Customer Service Call Centers Improved with Big Data

The customer service call is often a less than satisfying experience. First there’s navigating through the inflexible voice mail tree. This is followed by impatient waiting on hold until a call service representative answers. The customer, who is stressed by the problem that has prompted his call as well as the voice mail routing and waiting, finds that the service rep doesn’t fully understand either his problem or his reason for calling. As a result, the frustrated customer avoids future use of the company’s services and products. After several months, the customer service representative finds the job too exhausting and leaves, which contributes to the call center’s high turnover problem.

For some companies, this all too common scenario plays out better for both the customer and the service representative. Thanks to the marriage of psychology, behavioral science, and big data, customers are being matched with service representatives on the basis of their personality types and communication styles.

This streamlines the amount of back and forth interaction needed to resolve customer issues because the representative understands both the customer’s words as well as “where he is coming from” at an intuitive level. Likewise, the customer finds that the service rep quickly understands and responds in a way that’s both useful and easy to understand. After hanging up, the customer feels better off because of the experience.

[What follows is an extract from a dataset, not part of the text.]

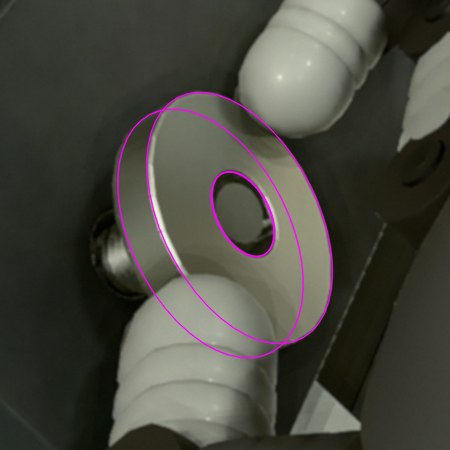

Companies such as CVS Health, Progressive, Esurance, Hilton Hotels, and Wells Fargo perform this technological wizardry by using the SaaS-based behavioral analytics software of Mattersight. The software analyzes the tone, tempo, and word usage of customers’ speech patterns and then assesses their communication style. This style is a kind of personality fingerprint that allows the matching of compatible customer and service rep personalities within seconds.

The software also notes which personality types each rep has had the best success with and makes adjustments. The software also fine tunes its assessments of customers over time and across the different companies the customers patronize.

Mattersight’s software has analyzed one billion phone calls and uses 10 million behavioral algorithms and language libraries to make its assessments. It not only assesses personality type but can assess the emotions displayed by both the customer and the service rep on all the calls that it monitors. It identifies emotions in all of its various shades such as anger, sarcasm, anxiety, impatience, and the empathy level of the service rep. It can also determine whether the exchange was strained or went smoothly.

Big data it seems, has mastered a key component of empathy, which is the recognition of emotions of human beings.